As a trained professional chef, with a degree in culinary arts from one of the top culinary schools in the U.S. who has spent over a decade bumbling through some world-class restaurants setting things on fire, few can appreciate food and wine tasting quite like I do. With regional flavors that have evolved over thousands of years, it surely began as something anecdotal, with a skew towards localism (what grows together, goes together, after all). Nowadays, music pairings for wine has gone beyond being widely accepted… It’s academic. There is science – thoughtfully studied, carefully explored and applied – behind the ever-evolving concepts associated with the marriage of food and wine. To wit, chefs, sommeliers, winemakers, and food/beverage scientists have delved deeper into the mysterious taste/sensation of umami and are now building layered ‘umami-bombs’ of aged cheeses, with dried seaweeds, fermented vegetables and the like… to be paired with skin-contact white wines (potentially umami-containing, but as of yet unproven). That’s just one example, but you can imagine the combinations and permutations are truly limitless. And yes, while even the experts will disagree on the viability of a specific pairing, no one seems to disavow the notion that food and wine tasting is a real and tangible thing, with a marked impact on the palate of any wine lover.

But music pairings? Could there be a style of music that really pairs best with a specific wine? Now that’s a different animal altogether. Well, wineries pay close attention to the music that is played in tasting rooms, and some vignerons have tried playing music in their vineyards to encourage growth. Here at First Bottle, we’re big believers that these belong together – why else would we take the time to offer up a unique song recommendation for each wine we feature? We’ve even crafted a Spotify playlist for you all to enjoy. Some on the First Bottle staff firmly believe in the emerging science behind it, as well. Consider it the neuroscience of musical theory… sprinkled with connections to the neurosensory receptors that light up the brain’s pleasure centers when drinking a cherry-bomb zinfandel or eating a steak. If things like a chorus, or a prolonged guitar solo can be crafted (or engineered even?) to elicit a specific mood, (G&R’s November Rain comes to mind) is it really a stretch to imagine that an engineered harmony of the perfect song with the right bottle of chardonnay could also elicit a particular response? Or conversely, that a dissonance of the wrong song would negatively impact the tannins of an otherwise stellar pinot noir?

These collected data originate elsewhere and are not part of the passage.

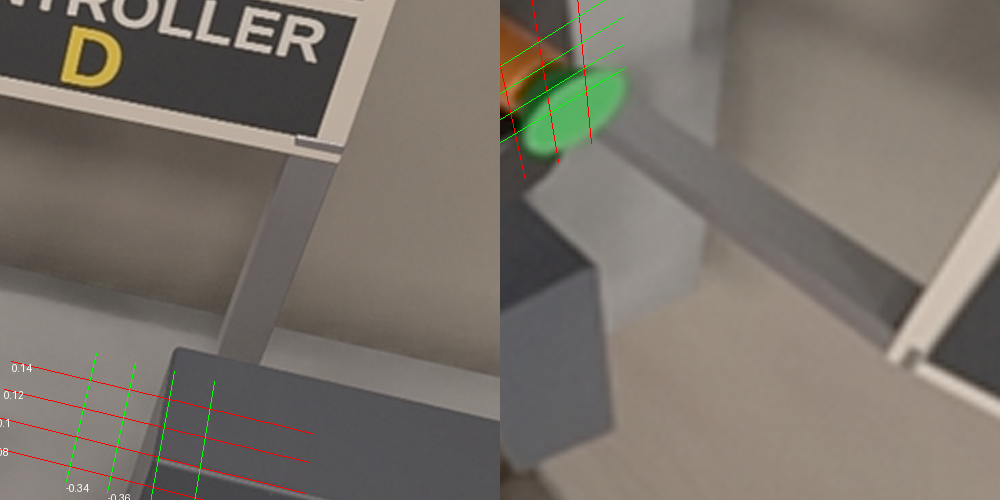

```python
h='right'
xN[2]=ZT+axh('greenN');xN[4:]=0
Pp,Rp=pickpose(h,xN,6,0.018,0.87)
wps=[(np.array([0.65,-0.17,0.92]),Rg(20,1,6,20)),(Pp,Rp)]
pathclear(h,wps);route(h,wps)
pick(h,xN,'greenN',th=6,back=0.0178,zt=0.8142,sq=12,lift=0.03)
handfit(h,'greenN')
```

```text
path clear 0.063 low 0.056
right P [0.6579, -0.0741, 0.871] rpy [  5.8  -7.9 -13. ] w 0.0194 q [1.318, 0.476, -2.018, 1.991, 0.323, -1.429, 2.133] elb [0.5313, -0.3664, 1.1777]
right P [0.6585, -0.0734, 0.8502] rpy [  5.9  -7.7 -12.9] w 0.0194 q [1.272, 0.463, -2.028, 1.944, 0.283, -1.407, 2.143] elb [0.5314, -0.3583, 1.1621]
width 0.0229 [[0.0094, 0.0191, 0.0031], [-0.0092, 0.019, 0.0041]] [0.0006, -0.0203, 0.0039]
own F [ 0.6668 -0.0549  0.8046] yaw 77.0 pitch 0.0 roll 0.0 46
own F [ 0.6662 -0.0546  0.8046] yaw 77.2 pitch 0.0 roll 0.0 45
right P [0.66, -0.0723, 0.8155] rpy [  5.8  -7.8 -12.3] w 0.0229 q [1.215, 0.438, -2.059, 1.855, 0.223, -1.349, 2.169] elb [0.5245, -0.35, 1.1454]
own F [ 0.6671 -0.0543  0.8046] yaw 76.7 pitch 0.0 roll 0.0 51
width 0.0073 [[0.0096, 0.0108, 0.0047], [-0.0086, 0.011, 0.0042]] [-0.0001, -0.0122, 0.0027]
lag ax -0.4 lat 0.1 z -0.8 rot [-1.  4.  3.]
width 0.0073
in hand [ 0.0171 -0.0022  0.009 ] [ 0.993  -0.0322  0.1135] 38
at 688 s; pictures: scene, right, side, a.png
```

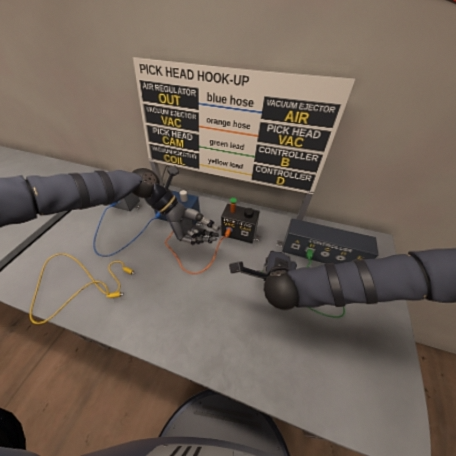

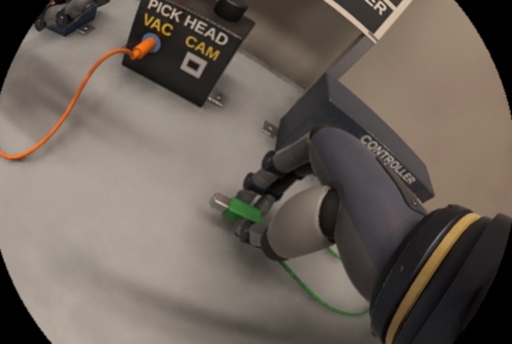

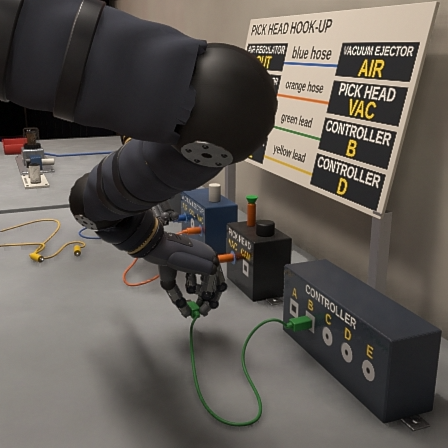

Now the detractors, cold and soulless as they are, will say that music and wine theory is shaky science at best, and a non-sequitur at worst. We’re certainly in the murky waters of new discovery here and the strands of this multisensory theory remain loosely intertwined and far from tied off. Clark Smith, in his thoughtful exploration Postmodern Winemaking dedicates an entire essay entitled “Liquid Music” dedicated to the multisensory defense of music and wine pairing. In his introduction, he opens up to his naysayers, saying, “I am tackling in prose a realm that is utterly experiential. Without real-life familiarity, you are likely to think I am simply nuts.”

It’s the modern day difference between listening to Jimi and hearing Jimi, I suppose. Smith goes on to present modern advances that are allowing this debate to continue and potentially one day, lead to the sort of peer-reviewed, science-affirmed publications that now exist in the food and wine realm. With advanced use of Functional MRI’s, electro-encephalography (EEC) and positron emission tomography (PET) scans, we are now able to monitor and record brain activity in real-time. With further study, the magical alchemy of why Grand Cru Chablis seemingly synergizes with Adele’s Turning Tables (and yet the same tune makes Calistoga petite sirah seem metallic, disjointed and incomplete) may be revealed.

For what is magic if not science yet to be explained? Synesthesia is a well-documented phenomena that may hold the key to understanding the connections behind the multisensory experience of music and wine pairing. For years, the afflicted were almost universally denounced as drug-addled, unstable, lying or just straight insane. Now we know better. If you can hear colors, surely it is possible that the brain can simultaneously fire neurons to the same pleasure centers when tasting cabernet sauvignon and rocking out to the Rolling Stones? Uncapping a bottle of dry Riesling to the melodies of a Puccini opera? Glugging a blend of red wines while headbanging to KISS? Ella Fitzgerald… and… Pinot? You tell us in the comments.

At the end of the day, we’re not likely to get black and white “objective” truths here. No one will force you to listen to MMM Bop even if it goes perfectly with Provencal Rosé. So just breathe…

Or better still… start training your brain to develop multisensory connections of your own choosing and become the first wine synesthete, and let us know how it works out!

Until then, cheers to good tunes, tasty bites and great wines!